The loop logs events for debugging and verification:

python
# After tool execution
events = await agent.memory.get_session_events(session_id)
# Events: [user_message, tool_call, tool_result, agent_response]

# After delegation
events = await agent.memory.get_session_events(session_id)
# Events: [user_message, delegation_request, delegation_response, agent_response]

Testing with Mock Responses

Set DEBUG_MOCK_RESPONSES environment variable to test loop behavior deterministically.
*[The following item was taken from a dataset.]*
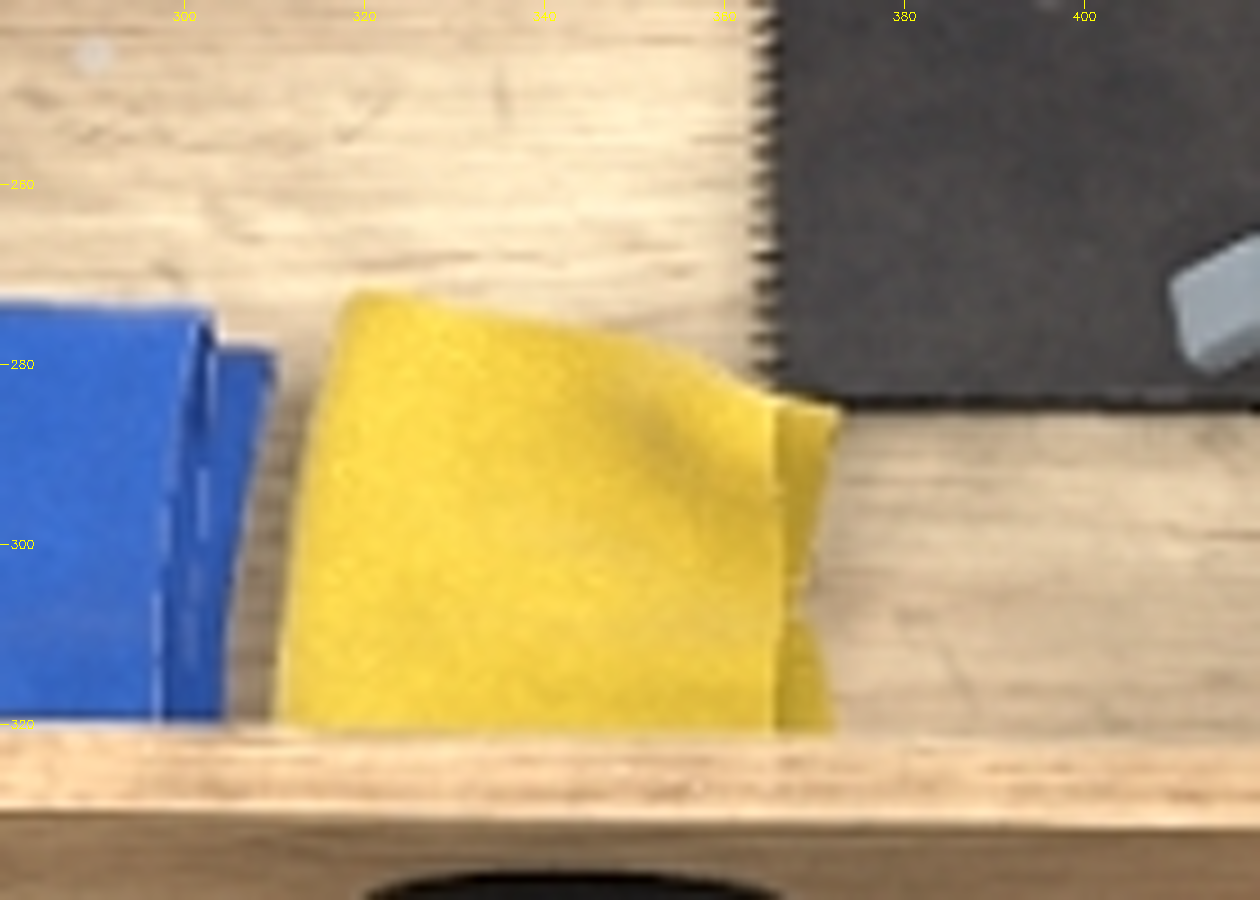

The tool_calls format works for both native and string mode:

bash
# Test tool calling (tool call → no action → final)
export DEBUG_MOCK_RESPONSES='["{\"tool_calls\": [{\"id\": \"call_1\", \"name\": \"echo\", \"arguments\": {\"text\": \"hello\"}}]}", "No more actions.", "The echo returned: hello"]'

# Test delegation (delegation → no action → final)
export DEBUG_MOCK_RESPONSES='["{\"tool_calls\": [{\"id\": \"call_1\", \"name\": \"delegate_to_researcher\", \"arguments\": {\"task\": \"Find quantum info\"}}]}", "No more actions.", "Based on the research, quantum computing uses qubits."]'

# Simple response (no tools → Phase 2 only)
export DEBUG_MOCK_RESPONSES='["Hello! How can I help you?"]'

For Kubernetes E2E tests, configure via the Agent CRD:

yaml
spec:
  container:
    env:
    - name: DEBUG_MOCK_RESPONSES
      value: '["{\"tool_calls\": [{\"id\": \"call_1\", \"name\": \"delegate_to_worker\", \"arguments\": {\"task\": \"process data\"}}]}", "No more actions.", "Done."]'

Best Practices

  1. Set appropriate max_steps - Too low may truncate reasoning, too high wastes resources
  2. Clear instructions - Tell the LLM when to use tools vs. respond directly
  3. Test with mocks - Use DEBUG_MOCK_RESPONSES with tool_calls format
  4. Monitor events - Use memory endpoints to debug complex flows
  5. Handle errors gracefully - Tool failures are fed back to the loop for recovery

Released under the Apache 2.0 License.